Adjust the oven rack to lower-middle position and preheat oven to 325°F.
Line 2 (if making a 4-layer cake) and 3 (if making a 3-layer cake) 8x3-inch aluminum cake pans with parchment and spray with nonstick cooking spray.
Sift the flour into a large mixing bowl; set aside.
4 cups bleached cake flour
Add butter, coconut oil, sugar, baking powder, baking soda, and salt in the bowl of a stand mixer. Fit the mixer with the paddle attachment. Set the mixer to low to moisten, then switch to medium speed and cream until light and fluffy, about 5 minutes, scraping as needed.
8 ounces unsalted butter, ⅔ cup virgin coconut oil, 2¼ cups granulated sugar, 2½ teaspoons baking powder, 1 teaspoon baking soda, ¾ teaspoon kosher salt
With the mixer running, add egg whites, one at a time.
1 cup egg whites
Add vanilla and almond extracts and mix 30 seconds.
2 tablespoons pure vanilla extract, 1 teaspoon almond extract
Scrape down the bowl and paddle.
Set mixer to low speed and slowly add one-third of the flour, followed by one-third of the buttermilk. Mix just until each addition is roughly incorporated. Add the remaining flour and milk, alternately, one-third of each at a time. Mix just until smooth.
2 cups cultured low-fat buttermilk
Turn off the mixer and use a rubber spatula to scrape all dry ingredients from the bottom. Mix on low speed just until dry ingredients are incorporated.
Divide batter evenly between the prepared cake pans and bake about 40 minutes or until the cakes internal temperature registers 210°F. The cakes should be pale, brown around the edges and firm.
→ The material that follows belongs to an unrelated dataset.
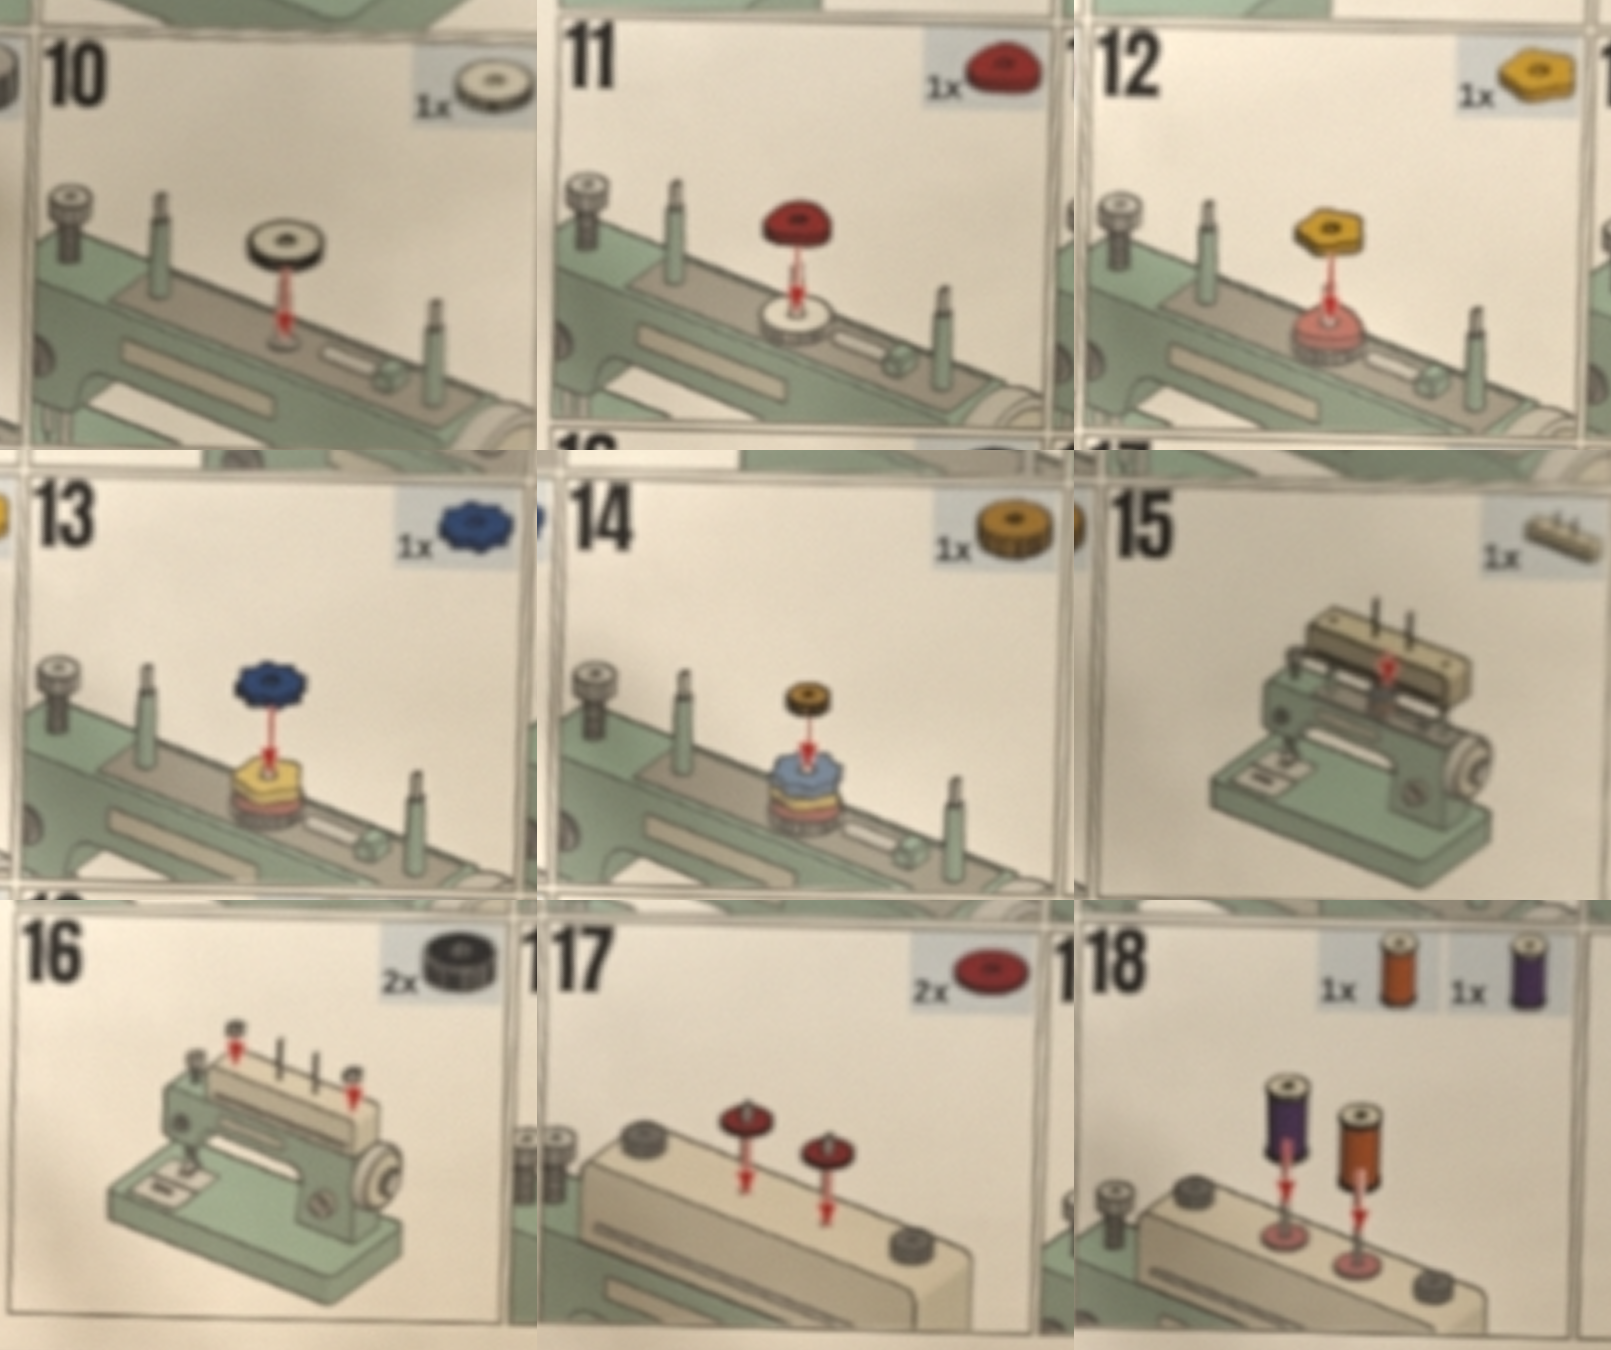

A toothpick inserted in the middle of each cake should come out almost clean – with just a few crumbs attached.
Transfer cakes to a wire rack and cool 15 minutes. Remove cakes from the pans and remove the parchment. Return them to the wire racks to cool completely.
If not serving the cake within a couple of hours, wrap the cake layers tightly with plastic wrap up to 24 hours ahead. Keep the frosting and filling refrigerated until ready to frost.